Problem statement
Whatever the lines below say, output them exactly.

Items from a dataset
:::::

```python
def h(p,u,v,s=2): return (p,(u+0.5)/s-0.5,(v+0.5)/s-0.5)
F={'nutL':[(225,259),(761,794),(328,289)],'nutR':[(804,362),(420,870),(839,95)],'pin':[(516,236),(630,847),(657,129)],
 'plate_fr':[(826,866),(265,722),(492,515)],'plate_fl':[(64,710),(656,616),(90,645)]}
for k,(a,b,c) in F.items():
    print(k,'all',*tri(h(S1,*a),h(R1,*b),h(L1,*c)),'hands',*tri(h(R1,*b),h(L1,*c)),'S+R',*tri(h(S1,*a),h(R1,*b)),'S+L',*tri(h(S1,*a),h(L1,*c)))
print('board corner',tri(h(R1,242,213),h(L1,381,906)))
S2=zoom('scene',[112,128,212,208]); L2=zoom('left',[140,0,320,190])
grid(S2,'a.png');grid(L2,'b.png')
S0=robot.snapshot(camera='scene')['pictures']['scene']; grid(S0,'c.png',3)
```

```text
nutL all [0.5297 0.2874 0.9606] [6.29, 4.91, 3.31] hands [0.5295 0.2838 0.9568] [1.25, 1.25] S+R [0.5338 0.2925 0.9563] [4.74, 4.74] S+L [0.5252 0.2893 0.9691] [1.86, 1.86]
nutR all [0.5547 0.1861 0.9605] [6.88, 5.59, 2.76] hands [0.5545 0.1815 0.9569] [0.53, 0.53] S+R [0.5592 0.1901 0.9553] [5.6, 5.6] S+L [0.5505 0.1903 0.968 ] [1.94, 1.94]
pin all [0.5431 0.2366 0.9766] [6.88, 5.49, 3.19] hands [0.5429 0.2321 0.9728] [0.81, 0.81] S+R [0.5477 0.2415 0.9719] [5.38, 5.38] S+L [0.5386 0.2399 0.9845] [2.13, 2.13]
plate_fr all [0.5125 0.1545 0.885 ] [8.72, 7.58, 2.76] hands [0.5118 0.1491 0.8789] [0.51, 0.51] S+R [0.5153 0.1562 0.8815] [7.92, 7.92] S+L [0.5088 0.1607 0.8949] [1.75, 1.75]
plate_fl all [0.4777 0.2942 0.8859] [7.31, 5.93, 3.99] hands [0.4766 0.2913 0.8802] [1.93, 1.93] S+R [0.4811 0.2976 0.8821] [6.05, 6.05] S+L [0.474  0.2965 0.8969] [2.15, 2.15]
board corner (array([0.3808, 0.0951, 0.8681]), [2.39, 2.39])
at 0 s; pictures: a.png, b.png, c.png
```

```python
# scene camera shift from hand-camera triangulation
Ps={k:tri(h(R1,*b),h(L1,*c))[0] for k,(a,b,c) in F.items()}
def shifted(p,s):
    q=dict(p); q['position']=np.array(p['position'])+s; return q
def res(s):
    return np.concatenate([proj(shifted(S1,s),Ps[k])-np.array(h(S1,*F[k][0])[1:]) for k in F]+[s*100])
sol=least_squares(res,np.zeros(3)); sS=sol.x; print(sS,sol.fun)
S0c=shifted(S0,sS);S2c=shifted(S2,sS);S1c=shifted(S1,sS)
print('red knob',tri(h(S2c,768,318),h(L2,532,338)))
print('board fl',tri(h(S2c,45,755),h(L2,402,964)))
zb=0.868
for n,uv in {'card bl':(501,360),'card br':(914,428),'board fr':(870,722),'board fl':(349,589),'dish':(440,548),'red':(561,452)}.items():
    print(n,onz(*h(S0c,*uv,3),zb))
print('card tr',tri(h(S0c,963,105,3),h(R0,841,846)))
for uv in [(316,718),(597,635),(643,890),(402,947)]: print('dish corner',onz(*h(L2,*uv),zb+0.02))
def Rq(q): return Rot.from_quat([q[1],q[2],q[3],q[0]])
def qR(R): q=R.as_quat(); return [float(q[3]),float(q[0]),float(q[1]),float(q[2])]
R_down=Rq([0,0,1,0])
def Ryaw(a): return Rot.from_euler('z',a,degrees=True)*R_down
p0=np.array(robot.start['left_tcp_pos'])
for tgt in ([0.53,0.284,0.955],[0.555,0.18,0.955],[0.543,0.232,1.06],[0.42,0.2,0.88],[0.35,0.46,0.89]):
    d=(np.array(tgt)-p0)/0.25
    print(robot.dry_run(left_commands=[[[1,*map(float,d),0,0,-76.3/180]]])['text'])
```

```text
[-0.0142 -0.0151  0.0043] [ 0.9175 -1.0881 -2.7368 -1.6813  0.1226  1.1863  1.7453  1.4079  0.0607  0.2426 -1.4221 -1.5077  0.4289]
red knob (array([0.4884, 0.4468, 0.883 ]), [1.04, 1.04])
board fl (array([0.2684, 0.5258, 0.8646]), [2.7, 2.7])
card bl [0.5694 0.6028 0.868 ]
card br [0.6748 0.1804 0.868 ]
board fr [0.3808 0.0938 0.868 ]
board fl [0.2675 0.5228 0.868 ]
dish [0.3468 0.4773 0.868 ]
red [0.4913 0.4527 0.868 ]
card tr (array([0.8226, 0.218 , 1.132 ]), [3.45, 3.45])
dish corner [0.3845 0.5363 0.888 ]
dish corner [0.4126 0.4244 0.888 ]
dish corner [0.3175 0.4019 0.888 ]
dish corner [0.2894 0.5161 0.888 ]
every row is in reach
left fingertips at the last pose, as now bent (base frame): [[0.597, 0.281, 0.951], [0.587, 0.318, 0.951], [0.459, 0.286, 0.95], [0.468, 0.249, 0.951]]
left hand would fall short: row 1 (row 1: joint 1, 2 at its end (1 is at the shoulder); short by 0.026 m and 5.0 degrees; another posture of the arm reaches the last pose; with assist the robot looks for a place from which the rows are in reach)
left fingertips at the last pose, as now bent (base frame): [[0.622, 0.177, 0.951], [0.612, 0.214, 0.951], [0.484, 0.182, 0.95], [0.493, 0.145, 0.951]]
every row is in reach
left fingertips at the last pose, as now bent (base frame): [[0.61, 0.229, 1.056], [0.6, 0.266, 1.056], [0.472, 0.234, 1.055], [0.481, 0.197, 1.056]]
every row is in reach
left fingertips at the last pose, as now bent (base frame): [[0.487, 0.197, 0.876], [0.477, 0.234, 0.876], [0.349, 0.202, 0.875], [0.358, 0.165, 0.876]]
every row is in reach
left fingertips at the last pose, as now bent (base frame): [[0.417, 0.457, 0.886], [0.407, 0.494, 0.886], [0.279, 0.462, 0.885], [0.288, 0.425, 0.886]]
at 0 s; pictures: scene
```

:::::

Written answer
```python
def h(p,u,v,s=2): return (p,(u+0.5)/s-0.5,(v+0.5)/s-0.5)
F={'nutL':[(225,259),(761,794),(328,289)],'nutR':[(804,362),(420,870),(839,95)],'pin':[(516,236),(630,847),(657,129)],
 'plate_fr':[(826,866),(265,722),(492,515)],'plate_fl':[(64,710),(656,616),(90,645)]}
for k,(a,b,c) in F.items():
    print(k,'all',*tri(h(S1,*a),h(R1,*b),h(L1,*c)),'hands',*tri(h(R1,*b),h(L1,*c)),'S+R',*tri(h(S1,*a),h(R1,*b)),'S+L',*tri(h(S1,*a),h(L1,*c)))
print('board corner',tri(h(R1,242,213),h(L1,381,906)))
S2=zoom('scene',[112,128,212,208]); L2=zoom('left',[140,0,320,190])
grid(S2,'a.png');grid(L2,'b.png')
S0=robot.snapshot(camera='scene')['pictures']['scene']; grid(S0,'c.png',3)
```

```text
nutL all [0.5297 0.2874 0.9606] [6.29, 4.91, 3.31] hands [0.5295 0.2838 0.9568] [1.25, 1.25] S+R [0.5338 0.2925 0.9563] [4.74, 4.74] S+L [0.5252 0.2893 0.9691] [1.86, 1.86]
nutR all [0.5547 0.1861 0.9605] [6.88, 5.59, 2.76] hands [0.5545 0.1815 0.9569] [0.53, 0.53] S+R [0.5592 0.1901 0.9553] [5.6, 5.6] S+L [0.5505 0.1903 0.968 ] [1.94, 1.94]
pin all [0.5431 0.2366 0.9766] [6.88, 5.49, 3.19] hands [0.5429 0.2321 0.9728] [0.81, 0.81] S+R [0.5477 0.2415 0.9719] [5.38, 5.38] S+L [0.5386 0.2399 0.9845] [2.13, 2.13]
plate_fr all [0.5125 0.1545 0.885 ] [8.72, 7.58, 2.76] hands [0.5118 0.1491 0.8789] [0.51, 0.51] S+R [0.5153 0.1562 0.8815] [7.92, 7.92] S+L [0.5088 0.1607 0.8949] [1.75, 1.75]
plate_fl all [0.4777 0.2942 0.8859] [7.31, 5.93, 3.99] hands [0.4766 0.2913 0.8802] [1.93, 1.93] S+R [0.4811 0.2976 0.8821] [6.05, 6.05] S+L [0.474  0.2965 0.8969] [2.15, 2.15]
board corner (array([0.3808, 0.0951, 0.8681]), [2.39, 2.39])
at 0 s; pictures: a.png, b.png, c.png
```

```python
# scene camera shift from hand-camera triangulation
Ps={k:tri(h(R1,*b),h(L1,*c))[0] for k,(a,b,c) in F.items()}
def shifted(p,s):
    q=dict(p); q['position']=np.array(p['position'])+s; return q
def res(s):
    return np.concatenate([proj(shifted(S1,s),Ps[k])-np.array(h(S1,*F[k][0])[1:]) for k in F]+[s*100])
sol=least_squares(res,np.zeros(3)); sS=sol.x; print(sS,sol.fun)
S0c=shifted(S0,sS);S2c=shifted(S2,sS);S1c=shifted(S1,sS)
print('red knob',tri(h(S2c,768,318),h(L2,532,338)))
print('board fl',tri(h(S2c,45,755),h(L2,402,964)))
zb=0.868
for n,uv in {'card bl':(501,360),'card br':(914,428),'board fr':(870,722),'board fl':(349,589),'dish':(440,548),'red':(561,452)}.items():
    print(n,onz(*h(S0c,*uv,3),zb))
print('card tr',tri(h(S0c,963,105,3),h(R0,841,846)))
for uv in [(316,718),(597,635),(643,890),(402,947)]: print('dish corner',onz(*h(L2,*uv),zb+0.02))
def Rq(q): return Rot.from_quat([q[1],q[2],q[3],q[0]])
def qR(R): q=R.as_quat(); return [float(q[3]),float(q[0]),float(q[1]),float(q[2])]
R_down=Rq([0,0,1,0])
def Ryaw(a): return Rot.from_euler('z',a,degrees=True)*R_down
p0=np.array(robot.start['left_tcp_pos'])
for tgt in ([0.53,0.284,0.955],[0.555,0.18,0.955],[0.543,0.232,1.06],[0.42,0.2,0.88],[0.35,0.46,0.89]):
    d=(np.array(tgt)-p0)/0.25
    print(robot.dry_run(left_commands=[[[1,*map(float,d),0,0,-76.3/180]]])['text'])
```

```text
[-0.0142 -0.0151  0.0043] [ 0.9175 -1.0881 -2.7368 -1.6813  0.1226  1.1863  1.7453  1.4079  0.0607  0.2426 -1.4221 -1.5077  0.4289]
red knob (array([0.4884, 0.4468, 0.883 ]), [1.04, 1.04])
board fl (array([0.2684, 0.5258, 0.8646]), [2.7, 2.7])
card bl [0.5694 0.6028 0.868 ]
card br [0.6748 0.1804 0.868 ]
board fr [0.3808 0.0938 0.868 ]
board fl [0.2675 0.5228 0.868 ]
dish [0.3468 0.4773 0.868 ]
red [0.4913 0.4527 0.868 ]
card tr (array([0.8226, 0.218 , 1.132 ]), [3.45, 3.45])
dish corner [0.3845 0.5363 0.888 ]
dish corner [0.4126 0.4244 0.888 ]
dish corner [0.3175 0.4019 0.888 ]
dish corner [0.2894 0.5161 0.888 ]
every row is in reach
left fingertips at the last pose, as now bent (base frame): [[0.597, 0.281, 0.951], [0.587, 0.318, 0.951], [0.459, 0.286, 0.95], [0.468, 0.249, 0.951]]
left hand would fall short: row 1 (row 1: joint 1, 2 at its end (1 is at the shoulder); short by 0.026 m and 5.0 degrees; another posture of the arm reaches the last pose; with assist the robot looks for a place from which the rows are in reach)
left fingertips at the last pose, as now bent (base frame): [[0.622, 0.177, 0.951], [0.612, 0.214, 0.951], [0.484, 0.182, 0.95], [0.493, 0.145, 0.951]]
every row is in reach
left fingertips at the last pose, as now bent (base frame): [[0.61, 0.229, 1.056], [0.6, 0.266, 1.056], [0.472, 0.234, 1.055], [0.481, 0.197, 1.056]]
every row is in reach
left fingertips at the last pose, as now bent (base frame): [[0.487, 0.197, 0.876], [0.477, 0.234, 0.876], [0.349, 0.202, 0.875], [0.358, 0.165, 0.876]]
every row is in reach
left fingertips at the last pose, as now bent (base frame): [[0.417, 0.457, 0.886], [0.407, 0.494, 0.886], [0.279, 0.462, 0.885], [0.288, 0.425, 0.886]]
at 0 s; pictures: scene
```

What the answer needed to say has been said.